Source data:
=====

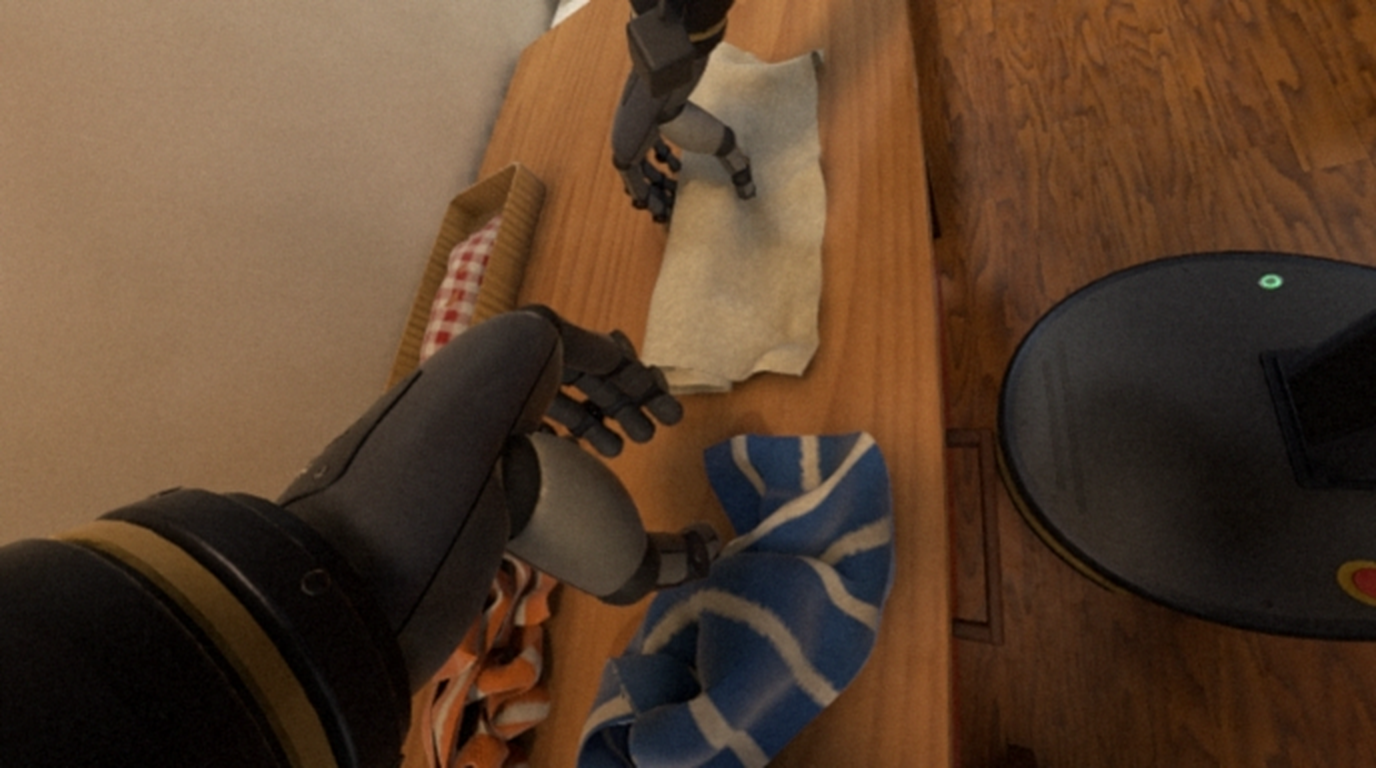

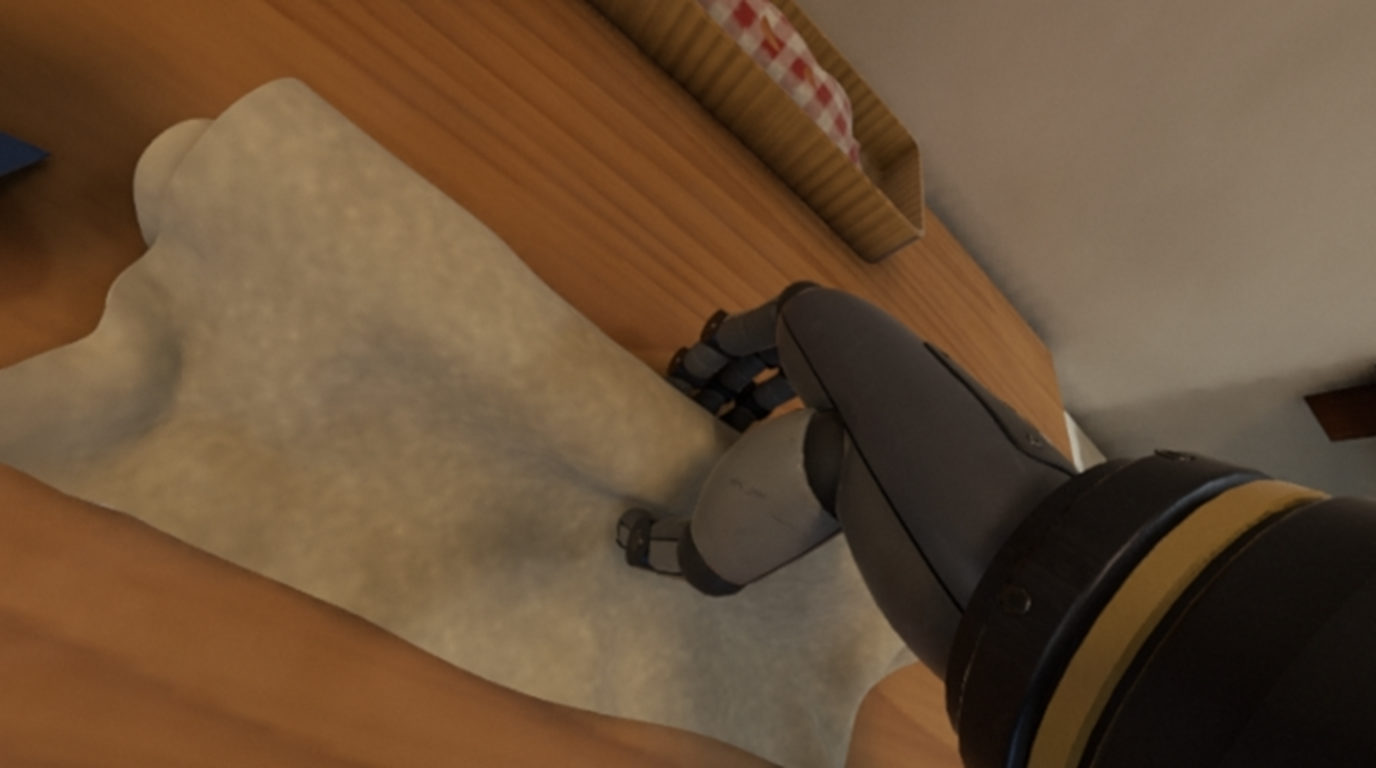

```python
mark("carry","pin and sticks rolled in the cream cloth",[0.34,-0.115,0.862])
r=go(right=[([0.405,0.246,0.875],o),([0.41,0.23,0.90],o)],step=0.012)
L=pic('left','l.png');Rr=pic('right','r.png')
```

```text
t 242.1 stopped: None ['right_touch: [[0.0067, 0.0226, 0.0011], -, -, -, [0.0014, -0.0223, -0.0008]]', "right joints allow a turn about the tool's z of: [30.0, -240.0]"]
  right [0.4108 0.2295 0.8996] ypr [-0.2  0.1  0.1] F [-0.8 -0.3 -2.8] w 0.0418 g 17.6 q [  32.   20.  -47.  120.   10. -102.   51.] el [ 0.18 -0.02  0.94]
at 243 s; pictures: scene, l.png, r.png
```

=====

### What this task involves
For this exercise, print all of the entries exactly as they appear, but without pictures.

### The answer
```python
mark("carry","pin and sticks rolled in the cream cloth",[0.34,-0.115,0.862])
r=go(right=[([0.405,0.246,0.875],o),([0.41,0.23,0.90],o)],step=0.012)
L=pic('left','l.png');Rr=pic('right','r.png')
```

```text
t 242.1 stopped: None ['right_touch: [[0.0067, 0.0226, 0.0011], -, -, -, [0.0014, -0.0223, -0.0008]]', "right joints allow a turn about the tool's z of: [30.0, -240.0]"]
  right [0.4108 0.2295 0.8996] ypr [-0.2  0.1  0.1] F [-0.8 -0.3 -2.8] w 0.0418 g 17.6 q [  32.   20.  -47.  120.   10. -102.   51.] el [ 0.18 -0.02  0.94]
at 243 s; pictures: scene, l.png, r.png
```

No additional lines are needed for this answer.